Les menteurs sont habitués à débiter tant de choses, qu’il leur est presque impossible de ne pas se contredire. Pour éviter cet inconvénient, ils auraient besoin de se faire exprès une mémoire.—Ce proverbe se trouve dans le recueil des Adages des Pères de l’Église, en ces termes: Memoriam custodem habere mendacem oportet. J’ai lu quelque part qu’il fut appliqué au grammairien Didyme, qui avait traité de ridicule une histoire inventée par lui-même et insérée dans un de ses ouvrages. Ce qui n’était pas bien étonnant de la part de cet auteur qui avait composé trois mille cinq cents traités, travail prodigieux pour lequel il avait été surnommé Chalkenteros, homme aux entrailles d’airain.

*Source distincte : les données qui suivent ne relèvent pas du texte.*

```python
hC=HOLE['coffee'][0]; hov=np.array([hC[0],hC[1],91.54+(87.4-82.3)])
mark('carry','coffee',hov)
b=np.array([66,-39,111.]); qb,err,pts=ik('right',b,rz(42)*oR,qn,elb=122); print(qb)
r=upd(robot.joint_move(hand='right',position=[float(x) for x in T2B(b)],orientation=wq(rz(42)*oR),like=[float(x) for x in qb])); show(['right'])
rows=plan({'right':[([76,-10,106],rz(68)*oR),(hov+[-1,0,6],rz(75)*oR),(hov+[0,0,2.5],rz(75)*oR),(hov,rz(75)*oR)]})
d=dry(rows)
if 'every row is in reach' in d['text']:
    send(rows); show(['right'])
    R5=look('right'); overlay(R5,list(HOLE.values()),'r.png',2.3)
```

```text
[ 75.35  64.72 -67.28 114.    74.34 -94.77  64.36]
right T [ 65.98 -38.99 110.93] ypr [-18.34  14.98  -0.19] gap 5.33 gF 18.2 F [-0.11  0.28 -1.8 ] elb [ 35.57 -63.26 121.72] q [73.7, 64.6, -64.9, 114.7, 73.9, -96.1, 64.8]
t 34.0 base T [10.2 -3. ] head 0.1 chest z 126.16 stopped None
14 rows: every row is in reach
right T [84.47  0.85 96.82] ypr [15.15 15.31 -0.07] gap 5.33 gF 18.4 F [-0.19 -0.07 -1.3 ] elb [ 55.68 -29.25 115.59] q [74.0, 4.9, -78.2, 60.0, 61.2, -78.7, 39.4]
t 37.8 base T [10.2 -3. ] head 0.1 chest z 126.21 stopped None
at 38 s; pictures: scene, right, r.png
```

MENTIR.—Il n’enrage pas pour mentir.
Feydel prétend qu’enrage est ici une altération d’enraie, qui s’écrivait autrefois enrage, et qu’il faudrait dire: Il n’enraie point pour mentir. Sur quoi l’abbé Morellet lui reproche de ne fournir aucune preuve de son assertion et d’ignorer complétement le sens du dicton qui est: Pour mentir il ne sort point de son état naturel, c’est de sang-froid et par habitude qu’il ment.—L’abbé Morellet a probablement raison contre Feydel. Cependant l’explication qu’il donne me parait laisser quelque chose à dire. Citons d’abord le dicton entier: Il est de la compagnie de saint Hubert; il n’enrage point pour mentir. Remarquons ensuite qu’on attribuait à saint Hubert le privilége de préserver de la rage tous ses parents et toutes les personnes qui étaient taillées de son étole merveilleuse, qu’un ange lui avait apportée de la part de la mère de Dieu[64]. Après cela, il sera facile de comprendre l’idée qui a déterminé l’emploi du verbe enrager dans ce dicton, qu’on applique aux chasseurs dont saint Hubert, comme on sait, est le patron.
Il y avait à Metz et en plusieurs autres endroits de la Lorraine, au XVIe siècle, une compagnie de Saint-Hubert, ou un ordre des Menteurs. Tous les membres s’engageaient par serment à ne jamais dire la vérité en fait de chasse. Les candidats juraient à genoux; les chevaliers attachaient leurs fusils par la bandoulière à des pitons enfoncés dans le tronc d’un chêne; le président siégeait sur une borne.
MERLE.—Fin comme un merle.
Le merle, disent les naturalistes, est un oiseau très fin, qui se tient en sentinelle pour avertir sa femelle et ses petits de l’approche de l’oiseau de proie. Son adresse à les garantir de ses serres, ajoutent-ils, a peut-être donné lieu à l’expression proverbiale.
S’il fait cela, je lui donnerai un merle blanc.
Expression dont on se sert pour défier quelqu’un de faire quelque chose qu’on regarde comme impossible. On croyait autrefois qu’il n’y avait point de merles blancs. Cependant cette espèce de merles existe; elle est même assez commune dans plusieurs contrées, notamment en Savoie et en Auvergne.
MÉTIER.—Qui a métier a rente.
Les Allemands disent: Jedes Handwerk hat einen goldenen Boden. Chaque métier a son fonds d’or.